If you are about to start college or pursue your degree programme, you might need some money to hit the ground running. Despite the fact that you are earning part-time job, it is likely that you feel cash-strapped.
The most useful part is obtaining money from a Student Loan Company. The government-backed funding will be much more manageable, and the best part is that you only have to start repaying the debt once you start earning. Further, you must earn over and above the threshold income to make payments.
It seems easy to apply for these funding sources, but you should not forget that you will need to meet the criteria. If you are not in a position to apply for these loans, you can turn to private lenders.
However, these loans work a bit differently. You can use these loans to fund your tuition fees, accommodation, or any associated cost, but you will be required to start making payments as soon as you borrow money.
This introduces how you can fund your education if you are out of work.
It is not critical that you should have a full-time job
You do not need to have a full-time job to apply for a loan to fund your education from an online lender. You just need to prove that you can repay the debt, so your passive income sources may come in handy.

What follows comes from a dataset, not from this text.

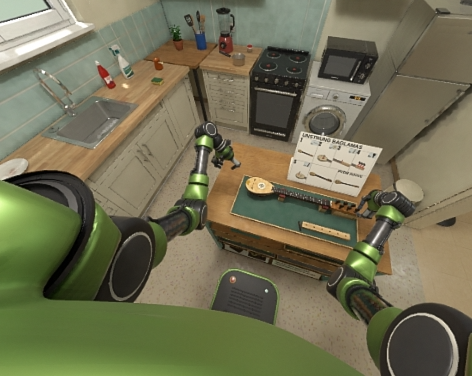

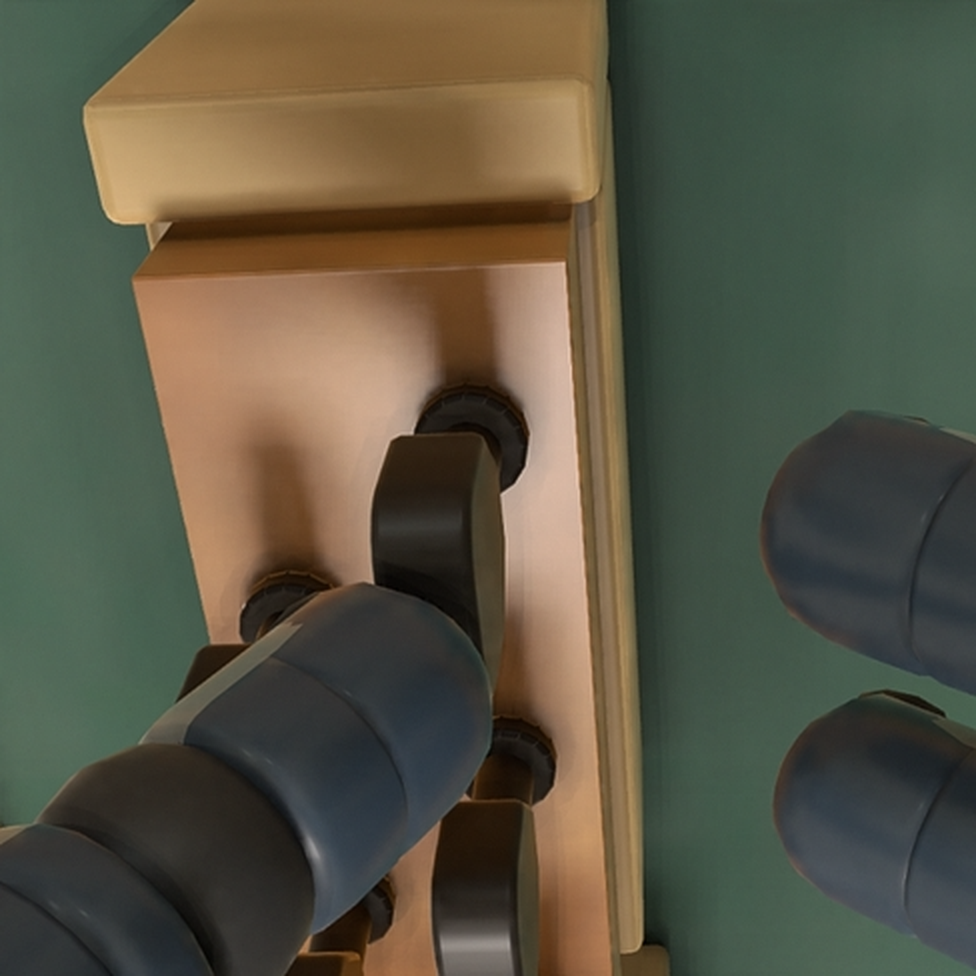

These sources include income from rent, stocks, bonds, and so forth. You will be eligible for these loans if you have a part-time job, contract-based job or income from freelance services.
However, if you are one of those who do not have income from a part-time job, you are still eligible to qualify for these loans. If that is the case, you will need a co-signer, a person who will be willing to make payments.
It could be anyone with a steady income, including your parents or spouse. A lender will ask them to submit their income statement to know if they can afford to pay down the debt.
It is important for a co-signer to meet the eligibility criteria set by a lender. Though you meet the criteria, it does not mean that you will be able to qualify for better interest rates. Remember that the rates are decided by evaluating the lending risk. In fact, this specifies the quantity you can borrow.
If you are looking to borrow a student loan with the help of a co-signer, they should meet the following conditions to meet the eligibility criteria:
- The credit score should be good. Even in the case of a fair credit score, interest rates could be slightly higher.
- Income should be steady. However, a lender will sign off on the loan when you seem to be able to repay the debt without compromising with other monthly expenses.
- The debt-to-income ratio should be as low as possible. Ideally, it should not be over 25%, but keeping it as low as possible is better. Aim at 15%.
Repayment plans matter
The repayment plan may vary by lender. For sure, these loans are instalment loans, meaning you will be repaying the debt over a period of months, but the repayment plans could vary.
It is crucial to check which payment option will suit you best carefully. If not, you will find yourself into a debt trap. Some lenders may allow you to pay down money every month that goes toward both interest and principal, while others may allow you to pay down interest throughout the term and at the end to make the balloon payment to exit the loan.
Both options are convenient, but it depends on your income. If you feel that it will be harder to make one large balloon payment, you should opt for the first option. Otherwise, the latter one will be more manageable.
What if you do not have a co-signer?
If you do not have a co-signer, you will have to consider other alternatives.
- Instant loans for unemployed students
If you do not need a large amount of money, these loans could come in handy. A couple of lenders provide instant loans for unemployed students, provided you have a passive income source.
If you prove your repaying capacity and you have got a good credit score, you can take advantage of lower interest rates. You can get approval despite your bad credit rating. However, chances are you will get money at a slightly higher interest rate.
- Credit card
A credit card can also come in handy if you need a small amount of money to fund your college expense. The best thing about them is that you can avoid paying interest if you pay off the balance within the grace period.
It is worth noting that you will clear all the dues in one go. If you fail to repay it within the interest within the interest-free period, you will end up being charged a very high-interest rate.
- Get a part-time job
You should get a part-time job so you start making some money. Even though you arrange a co-signer, you should be earning some money. A few lenders will not entertain your application if you do not earn money at all.
Having a job will make it smoother and more comfortable for you to qualify for the loan. It also whittles down the risk involved in lending, so you are more likely to get money at the most competitive interest rates.
The bottom line
You can surely take out a student loan without a job, but you will need a co-signer with a strong repaying capacity. It is always suggested that you stash away some money that you can dip into in the hour of your need.
Further, you should try a part-time job as it reduces the lending risk and improves your chances of borrowing money at lower interest rates. It also helps increase your options.
Lisa Ann has developed a well-experienced professional career. From managing the staff of more than 50+ loan experts at Fastmoneyfinance to boosting the delivery of various loan offers, she has acquired many challenging roles to come out with the best results for the company. Lisa Ann is a Senior Content Author and the Chief Financial Advisor at Fastmoneyfinance. To back her massive experience in the UK’s financial industry, she has the postgraduate degree and diploma in Business and Finance.